Since a ban was imposed in 1989, the druids have only managed to get within a few hundred yards of the circle. Plan B this year was to hold the ceremony among the signs on a traffic island outside the small nearby town of Amesbury - a modern metal henge of sorts and a monument to road building, but hardly the druids' favoured location to celebrate the wonders of Mother Earth. And since the Criminal Justice Act forbade illegal gatherings of 20 or more people on private land, they will have had to alter their ancient ceremony further by reducing their numbers to groups of 19 or less.

For those who did not rise with the sun this morning, it peeked over the North Sea at about 4.40, ushering in the longest day of the year. This is the pinnacle of the druidic year. Of eight spiritual days, my new druid friend explained, the summer solstice is of greatest significance.

"In the northern hemisphere it is the time of maximum fertility because the sun is aligned most closely with the Earth on that day," he said.

"We have always believed that a ceremony of living was held on the longest day. It is when we pray for wisdom and inspiration, for the Government and the people, and for the well-being of the Earth."

The summer solstice Gorsedd, or ceremony, is a colourful affair. The druids and druidesses are adorned with garlands of oak leaves and branches. (Oak, being one of the broadest trees, can shelter more species than most and represents the all-powerful sun at midsummer.) A herald blows a horn (a conch shell or hunting horn) to call the druids to the ceremony where they form into a circle.

"The event is `bid', or addressed, and the druids celebrate the marriage of the sun and the Earth," the Archdruid said. "Then the four quarters are called - a proclamation by a horn's blast. East first, then South, West and North are summoned in invocations of the ancient Celtic guardians of the quarters which correspond to the archangels of Christian tradition." Then offerings of oak leaves and summer flowers are held aloft for blessing by the archdruids and the people.
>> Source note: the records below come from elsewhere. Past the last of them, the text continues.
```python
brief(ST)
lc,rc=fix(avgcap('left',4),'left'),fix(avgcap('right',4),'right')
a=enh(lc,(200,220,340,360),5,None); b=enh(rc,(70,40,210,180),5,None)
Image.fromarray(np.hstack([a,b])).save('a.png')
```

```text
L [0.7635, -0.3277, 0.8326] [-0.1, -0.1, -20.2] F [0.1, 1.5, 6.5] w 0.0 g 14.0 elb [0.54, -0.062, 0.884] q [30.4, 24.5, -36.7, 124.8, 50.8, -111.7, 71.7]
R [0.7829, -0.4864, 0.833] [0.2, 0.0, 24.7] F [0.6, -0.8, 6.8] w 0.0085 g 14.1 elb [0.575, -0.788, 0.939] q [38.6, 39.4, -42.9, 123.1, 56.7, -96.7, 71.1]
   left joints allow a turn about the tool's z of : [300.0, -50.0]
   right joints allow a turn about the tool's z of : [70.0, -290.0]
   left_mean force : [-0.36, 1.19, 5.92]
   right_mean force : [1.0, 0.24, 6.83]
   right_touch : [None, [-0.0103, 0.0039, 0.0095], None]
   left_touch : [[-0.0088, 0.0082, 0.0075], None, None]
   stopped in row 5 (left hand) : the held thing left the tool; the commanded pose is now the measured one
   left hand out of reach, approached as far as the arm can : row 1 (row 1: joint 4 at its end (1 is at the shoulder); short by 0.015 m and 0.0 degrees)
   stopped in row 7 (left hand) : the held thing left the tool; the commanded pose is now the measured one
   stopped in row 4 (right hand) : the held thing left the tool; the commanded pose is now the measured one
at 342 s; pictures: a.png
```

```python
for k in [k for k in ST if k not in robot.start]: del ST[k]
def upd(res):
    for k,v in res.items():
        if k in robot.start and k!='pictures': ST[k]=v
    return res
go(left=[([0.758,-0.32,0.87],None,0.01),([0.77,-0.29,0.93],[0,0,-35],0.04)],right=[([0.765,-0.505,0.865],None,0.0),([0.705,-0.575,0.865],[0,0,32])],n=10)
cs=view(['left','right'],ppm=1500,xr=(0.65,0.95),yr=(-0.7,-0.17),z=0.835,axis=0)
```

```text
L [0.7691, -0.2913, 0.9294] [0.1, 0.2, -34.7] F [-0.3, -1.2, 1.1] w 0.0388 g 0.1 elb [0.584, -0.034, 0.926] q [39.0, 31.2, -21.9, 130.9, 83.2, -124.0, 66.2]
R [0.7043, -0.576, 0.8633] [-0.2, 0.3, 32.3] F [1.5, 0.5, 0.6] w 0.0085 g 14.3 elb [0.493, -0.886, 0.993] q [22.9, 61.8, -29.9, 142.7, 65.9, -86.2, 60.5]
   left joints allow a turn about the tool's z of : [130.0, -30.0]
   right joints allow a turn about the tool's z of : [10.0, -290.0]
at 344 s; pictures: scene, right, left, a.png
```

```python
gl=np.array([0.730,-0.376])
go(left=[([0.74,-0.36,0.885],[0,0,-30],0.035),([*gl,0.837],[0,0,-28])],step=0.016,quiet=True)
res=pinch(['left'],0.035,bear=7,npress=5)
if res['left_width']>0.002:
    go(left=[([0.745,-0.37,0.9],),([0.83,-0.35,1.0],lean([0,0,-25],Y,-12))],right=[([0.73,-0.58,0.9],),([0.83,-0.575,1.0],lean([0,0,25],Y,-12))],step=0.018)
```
"If the ceremony is performed well - and English Heritage permitting - this coincides with the moment the sun comes up over the Hele Stoneand a moment of silence is observed by the assembly during this most solemn time," said the Archdruid, slowly and exactly. "To me, it represents the living period of contact with the Divine. I and those others who take this seriously feel inspired and enriched in our personal and creative lives."

The "others who take this seriously" are growing in number. In 1989 the Council of British Druid Orders was formed with just two or three founding member orders which had been going, according to history and legend, for 1,500 years. Now there are 12 major orders throughout Britain and the Celtic islands, and five minor ones, comprising 15,000 members.

"Druidism is more and more popular," the Archdruid said. "There are 1,300 ancient druid sites throughout the British Isles which also have their Gorsedd recorded under statute and to which great medieval fairs became attached, so all parts of Britain with sacred sites are ripe for druid revival." With the currently strong green movement and increasing interest in New Age thought, druidism is becoming more acceptable.

To prove the point, the Archdruid took me, blinking, from the White Spring Cafe, out into the evening sunshine and up the Tor where we met the tipsy remains of a wedding he had blessed earlier that afternoon. A slight, elfin woman with oak garlands in her hair floated up in a white dress and cloak and offered me the dregs of a bottle of mead.

"Have you just got married?" I asked.

"No, not me. King Arthur's Green Knight over there has just married Hera Lacinia, the woman in the green cloak," she replied.

I sipped their sweet mead, patted their dogs and admired a tranquil scene, before reluctantly heading down the Tor and back into the modern world, leaving Rollo and his druids to their music-making.